Beinart’s book “The Crisis of Zionism” has been celebrated by the liberal media, yet the book has sold terribly. His argument that Jews are turned off because of the tension between liberalism and Zionism has been rejected by the Jewish community en masse. Beinart continues to push a message of BDS (Boycott, Divestment & Sanctions) as he stands with anti-Semites in advocating a boycott of those parts of Israel he deems to be “non-democratic.” While his fringe viewpoints are given widespread attention via the “Open Zion” blog at Newsweek/The Daily Beast his influence is restricted mainly to the media, as American Jewry has not accepted his viewpoints. In Israel, the polls show the left being trounced in upcoming elections.
A 2012 UJA community survey found that 74% of all New York City’s Jewish children are Orthodox, and it shows that liberal Jews are having fewer children, and do not provide meaningful Jewish education. They intermarry, assimilate and largely disappear as Jews. Yet rather than deal with American Jewish assimilation which continues at upwards of 60 percent, Beinart says “the great American Jewish challenge of our age” is “saving liberal Zionism.” It is doubtful that Beinart can view the thriving Orthodox community as a breeding ground for liberal Zionism.
Israel, the “Start-Up Nation” that it has handily become and has brought so much to the world, certainly does not need an American Jew to save the failed policies of liberal Zionism. While Beinart foolishly claimed that “Jewish fortunes have radically changed,” he overlooked Hamas, Toulouse and the rampant hatred toward Jews throughout Europe. That growing anti-Semitism has helped foment the increasingly right-wing philosophy of Zionism today.
Beinart was right about his concept of the “generational discord” which older Jewish leaders are unable to capture from the younger generations. The new, young leader who has emerged is the furthest thing from liberal Zionism; religious Zionist Naftali Bennett. He is a smart, eloquent 40 year old who formerly served as executive director of the settlement council. Bennett is a self-made multi-millionaire who leads the Jewish Home political party which is projected to be the third largest political party in the upcoming Israeli elections.
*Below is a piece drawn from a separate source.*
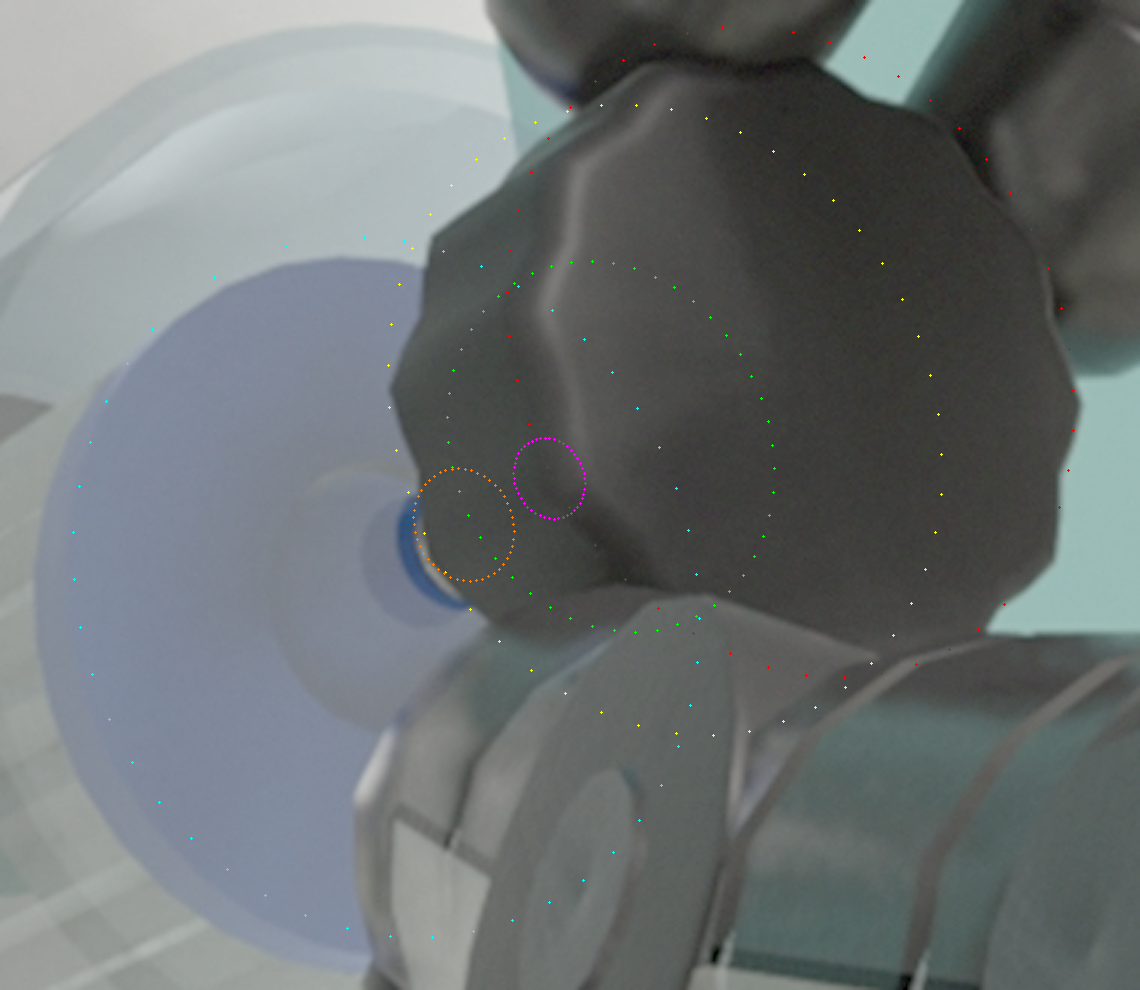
The face of success of Israel’s economic powerhouse, Bennett understands public relations and digital media, is media savvy and concerned about the importance of world Jewry. A political conservative, he is the son of American immigrants to Israel and cognizant of the new leadership which Jews worldwide need. Even as Prime Minister Netanyahu is labeled as “conservative” by worldwide media, the Prime Minister’s biggest challenge is from Bennett, who served as his chief of staff and is to the right of Netanyahu politically.
In sharp contrast to Beinart, Bennett understands that Israel is a self-sufficient country, and not a banana republic of the United States or any other nation. Bennett advocates that Israel annex Judea and Samaria. As he says, the world already refuses to recognize Jerusalem or the Golan Heights as Israel, and yet life in Israel goes on. A strong and secure Israel is the Jewish priority, and not the ever-elusive “peace” which Bennett deems impossible in this (and our children’s) generation.
Unlike foolish Beinart who believes if the world boycotts Israeli “settlements” everything will be dandy, Bennett realistically understands that the obstacles to peace for the Arabs and radical Islamists who control the regions surrounding Israel, is not merely Judea and Samaria, but rather Jews and the presence of the entire State of Israel. Zionism today doesn’t delineate that Jews need to be victims, and a proud, active people are increasingly representative of that fact.
The next generation of Jewish leaders worldwide is made up of young people like Naftali Bennett, Knesset Deputy Speaker Danny Danon, and others who spread the important message of a strong Israel. In America, liberal Judaism is withering away with its disappearing population, and authentic Judaism grows. While extremists like Beinart and his liberal ilk attract media attention, good old fashioned Zionism grows and thrives.